Poor (killy stabby fallen fratricidal) Castiel.
The show's never delved deeply into that aspect of Castiel's storyline. He's feared and loathed by other angels but we've seen little of how he feels about that. Few characters can get a rise out of him under any provocation, so we just get occasional glimpses of his fear and anger when one of the Winchesters goes recklessly suicidal and makes Cas afraid his sacrifices are in vain and his faith misplaced. He needs to feel that it's been worth it and panics when that gets hard. He's killed so many of his own kind, both in combat and when he went nuclear at the start of S7. He's been significantly responsible for the genocide and near extinction of the angels, both through personal kills and through his epic hubris in seasons 6, 7, and 9.
He feels the guilt and shame, he undergoes atonement, and he learns to do and be better - but he keeps on killing angels when he needs to. All that slaughter, yet I truly believed him when he told Nick that it's the personal, human tragedy of Jimmy Novak and family - the unintended consequence of his ignorance and blind faith, his angelic innocence - that, metaphorically speaking, keeps Cas awake at night. That was just raw for him and Nick touched a nerve, while the fate of Heaven, in which he's taken a conscious part, is a dull burden that Cas carries and owns without outward displays of overwhelming emotion.
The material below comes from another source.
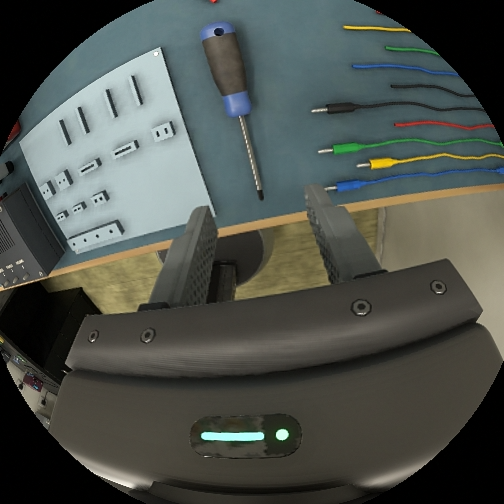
It ought to come over as a terrible, terrifying zealotry on Castiel's part - the kind that tips the balance from hero to antihero/villain, and the kind of cold absolutism he consciously walked away from at the end of S4 when Dean challenged him to choose between right and wrong instead of relying on blind faith, but it doesn't read that way. His self-doubt is infinitely more dangerous to bystanders - to his friends - than his righteous certainty.
When he succumbs to a dangerous anger in his private trauma, he has the insight to isolate himself, and when that fails, he has the self-awareness to stop short of beating the helpless Metatron to death because he can still draw a clear distinction between an enemy and a threat. He knows how dangerous he is and warns people when it's viable to do so. He does everything in his power to see that he's safely restrained when Rowena's slavering-killer spell overtakes him, when he knows the choice is going to be taken out of his hands. The rest of the time his self-control is epic. Even the tired, kind and caring dad!Cas of season 13/14 is first and foremost a soldier making a soldier's choices with a soldier's strategy, a defender rather than an aggressor. Somehow, even with the shocking death toll he's racked up, he's a protector figure, not something out of a nightmare. Just like the Winchesters.
It's like he's helpless to prevent his part in harming Heaven, even as he's the one stabbing and exploding his siblings all over the place. Mind you, the other angels never learn. They keep coming at him with pointy things and/or threatening the Winchesters, and when they do occasionally manage to take him off the board, Chuck puts him right back. As of S14, even Naomi seems to have grasped that making Castiel choose between his own kind and his adopted family isn't a survival strategy. I'm not optimistic that any of the angels (bar semi-angelic Jack, I guess) will be left standing by the series finale. The shape of the story seems to demand that they move over to make way for a better tomorrow - along with God. But if God's the one writing the story, it's unlikely to be that simple!
Poor (killy stabby fallen fratricidal) Castiel.